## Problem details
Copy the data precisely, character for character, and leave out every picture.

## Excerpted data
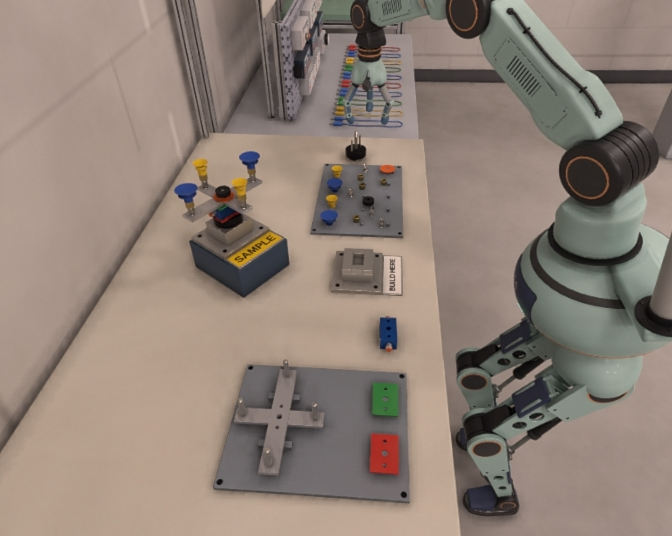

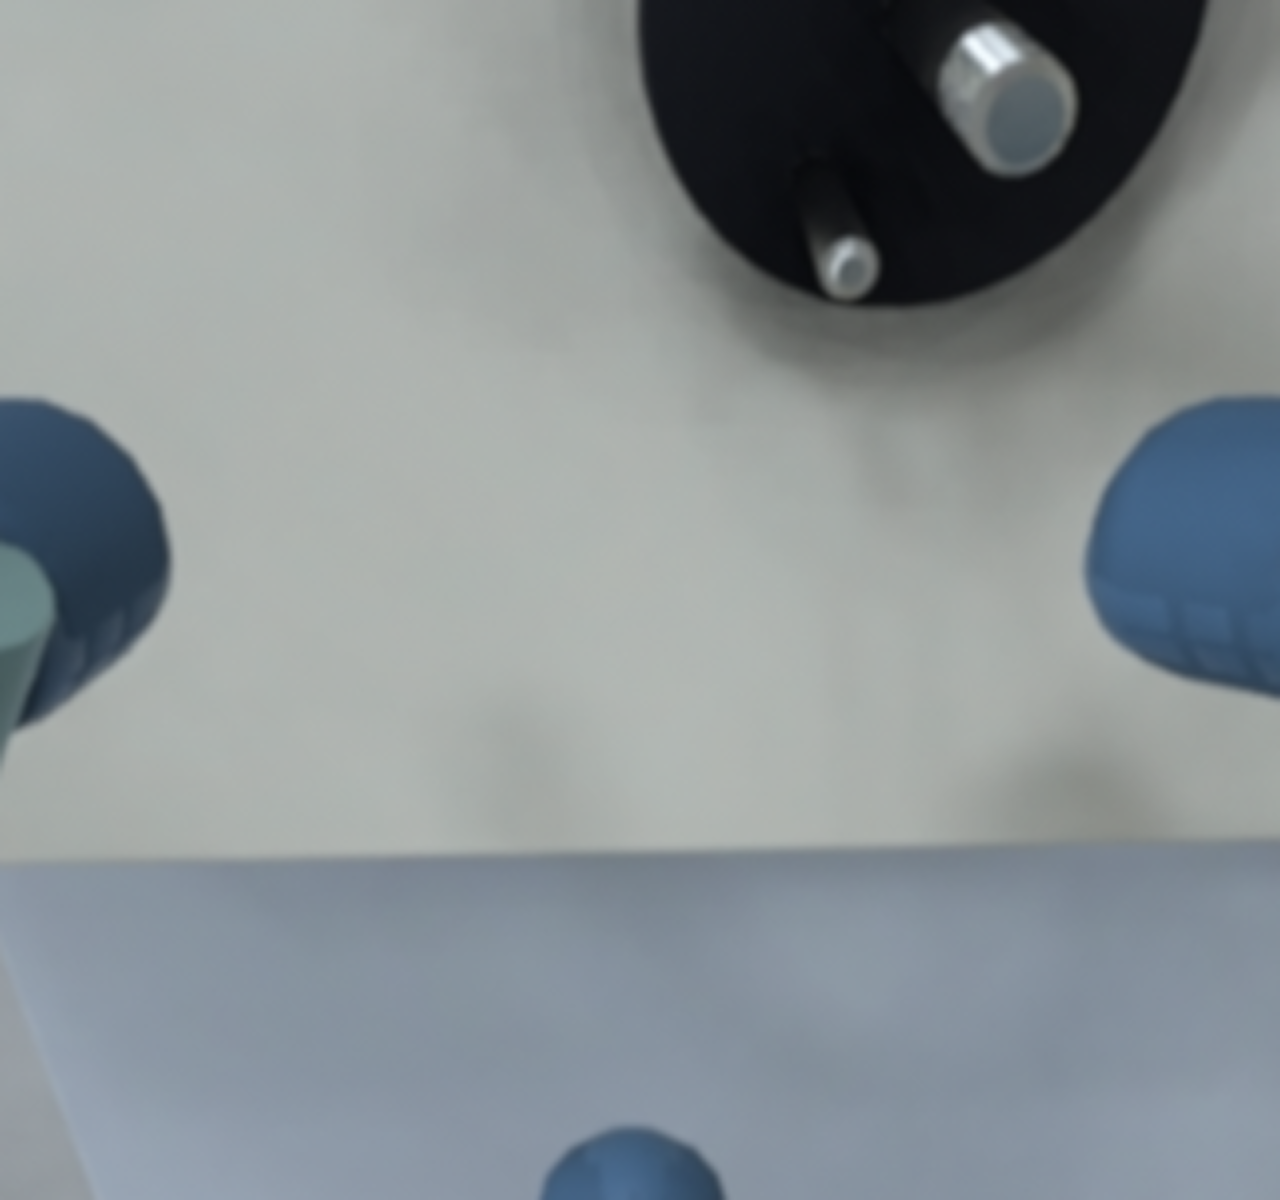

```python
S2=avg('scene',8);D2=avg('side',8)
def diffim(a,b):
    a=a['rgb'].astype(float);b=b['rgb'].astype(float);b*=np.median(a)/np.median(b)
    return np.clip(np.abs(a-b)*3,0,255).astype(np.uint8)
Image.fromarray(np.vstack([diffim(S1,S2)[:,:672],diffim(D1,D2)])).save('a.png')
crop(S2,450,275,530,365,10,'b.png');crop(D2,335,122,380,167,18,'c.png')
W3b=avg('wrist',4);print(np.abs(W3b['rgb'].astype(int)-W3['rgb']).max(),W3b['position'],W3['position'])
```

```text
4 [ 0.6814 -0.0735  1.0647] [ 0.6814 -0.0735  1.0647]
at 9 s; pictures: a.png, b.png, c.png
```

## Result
```python
S2=avg('scene',8);D2=avg('side',8)
def diffim(a,b):
    a=a['rgb'].astype(float);b=b['rgb'].astype(float);b*=np.median(a)/np.median(b)
    return np.clip(np.abs(a-b)*3,0,255).astype(np.uint8)
Image.fromarray(np.vstack([diffim(S1,S2)[:,:672],diffim(D1,D2)])).save('a.png')
crop(S2,450,275,530,365,10,'b.png');crop(D2,335,122,380,167,18,'c.png')
W3b=avg('wrist',4);print(np.abs(W3b['rgb'].astype(int)-W3['rgb']).max(),W3b['position'],W3['position'])
```

```text
4 [ 0.6814 -0.0735  1.0647] [ 0.6814 -0.0735  1.0647]
at 9 s; pictures: a.png, b.png, c.png
```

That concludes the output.